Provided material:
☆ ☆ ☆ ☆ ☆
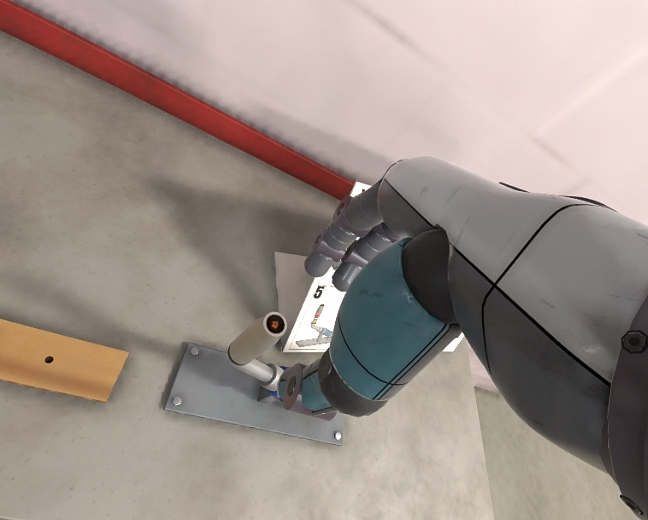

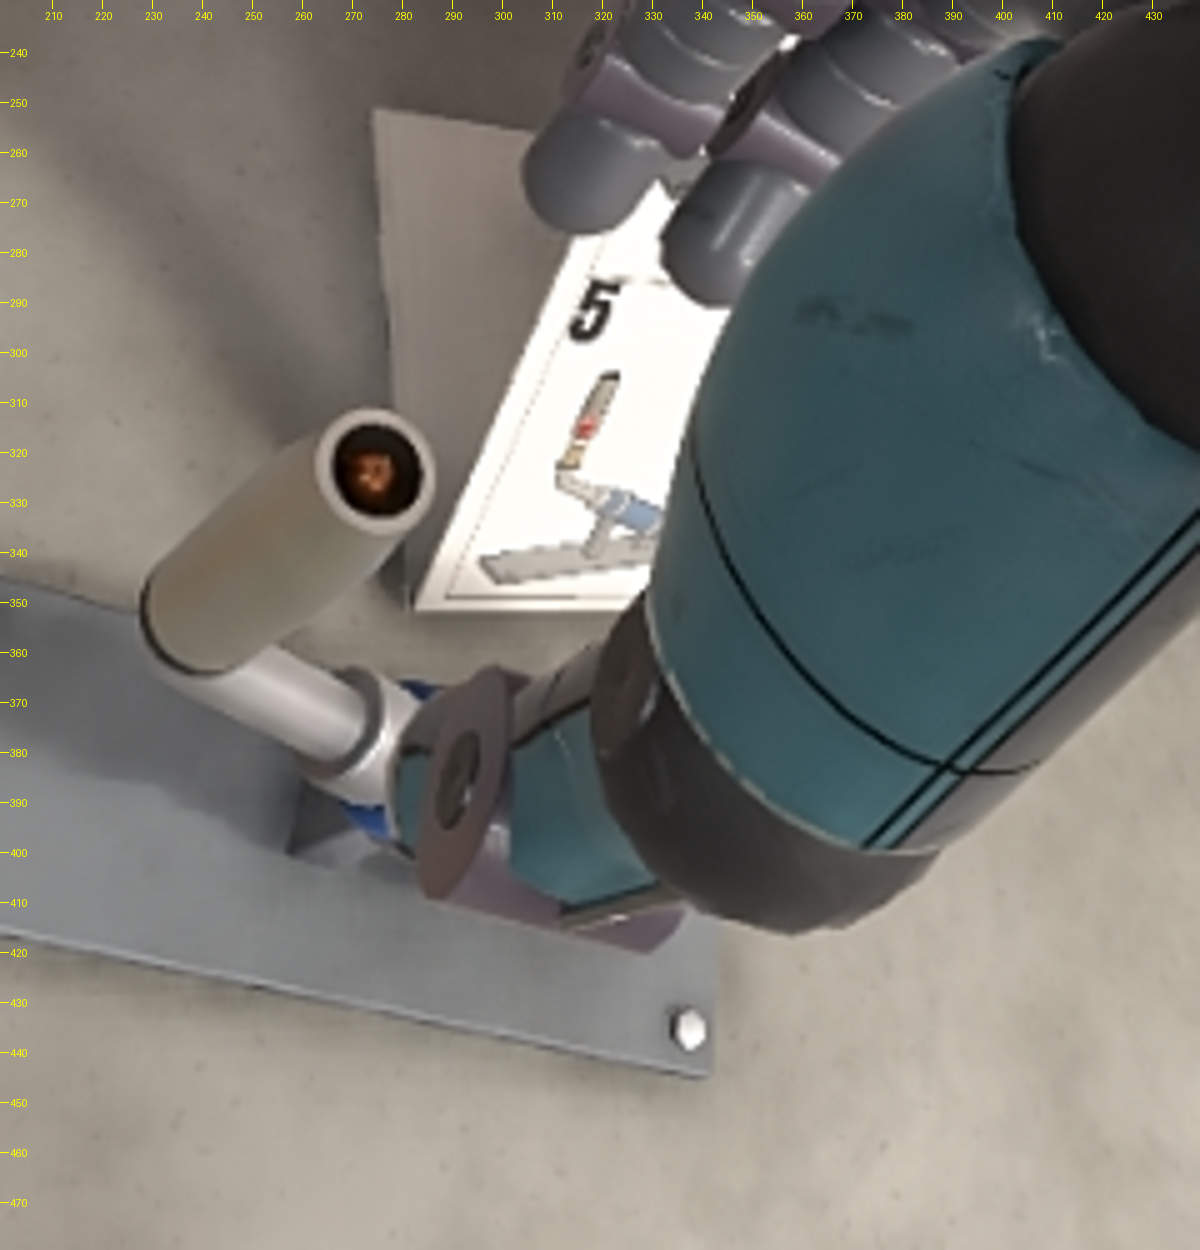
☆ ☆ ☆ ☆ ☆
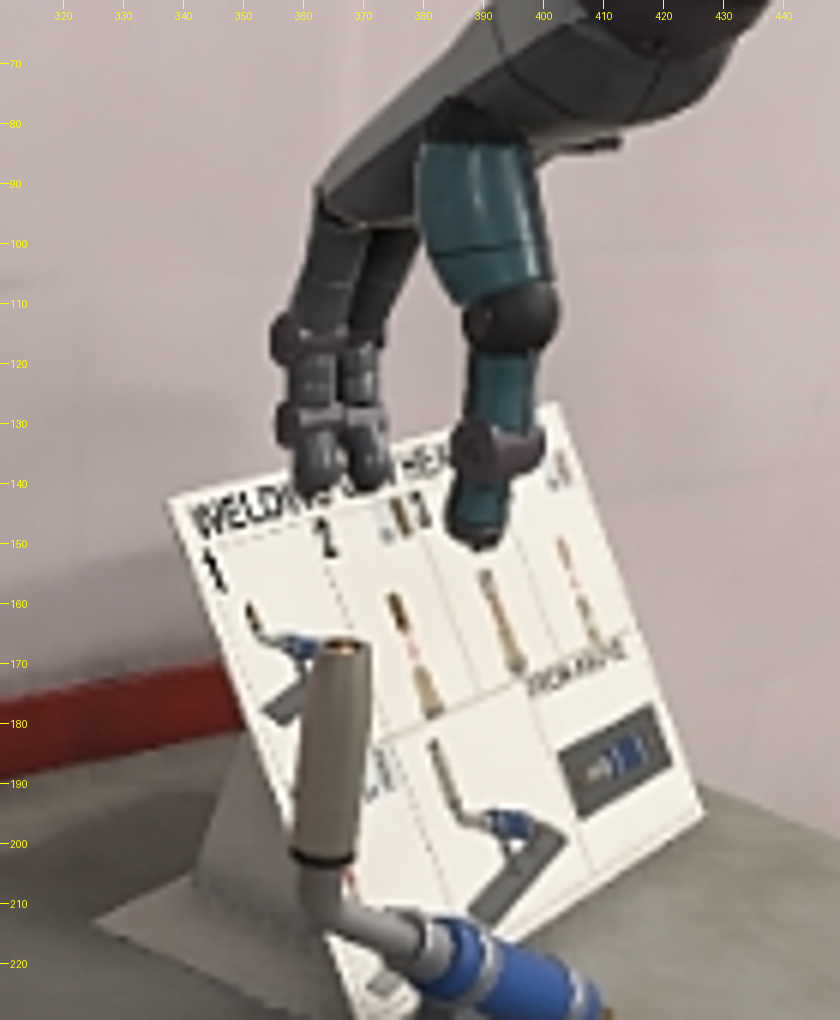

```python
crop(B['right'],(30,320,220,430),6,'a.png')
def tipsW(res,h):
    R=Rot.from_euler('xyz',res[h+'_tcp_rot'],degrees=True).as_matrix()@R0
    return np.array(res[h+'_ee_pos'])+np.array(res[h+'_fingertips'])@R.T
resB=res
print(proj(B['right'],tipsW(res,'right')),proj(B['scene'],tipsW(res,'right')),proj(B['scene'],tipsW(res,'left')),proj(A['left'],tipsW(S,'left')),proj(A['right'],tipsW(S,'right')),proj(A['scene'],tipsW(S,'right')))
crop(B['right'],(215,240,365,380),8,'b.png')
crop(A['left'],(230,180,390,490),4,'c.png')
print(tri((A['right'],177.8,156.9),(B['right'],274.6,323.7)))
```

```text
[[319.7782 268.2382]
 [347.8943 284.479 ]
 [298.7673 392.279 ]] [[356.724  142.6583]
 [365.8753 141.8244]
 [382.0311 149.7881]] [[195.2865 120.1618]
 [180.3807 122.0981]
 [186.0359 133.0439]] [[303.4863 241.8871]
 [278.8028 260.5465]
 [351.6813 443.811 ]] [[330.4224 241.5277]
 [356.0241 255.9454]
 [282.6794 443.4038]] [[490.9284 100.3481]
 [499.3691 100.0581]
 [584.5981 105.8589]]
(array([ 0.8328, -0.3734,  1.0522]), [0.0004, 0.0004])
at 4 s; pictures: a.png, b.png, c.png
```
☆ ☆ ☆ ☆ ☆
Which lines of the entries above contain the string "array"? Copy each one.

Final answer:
    return np.array(res[h+'_ee_pos'])+np.array(res[h+'_fingertips'])@R.T
(array([ 0.8328, -0.3734,  1.0522]), [0.0004, 0.0004])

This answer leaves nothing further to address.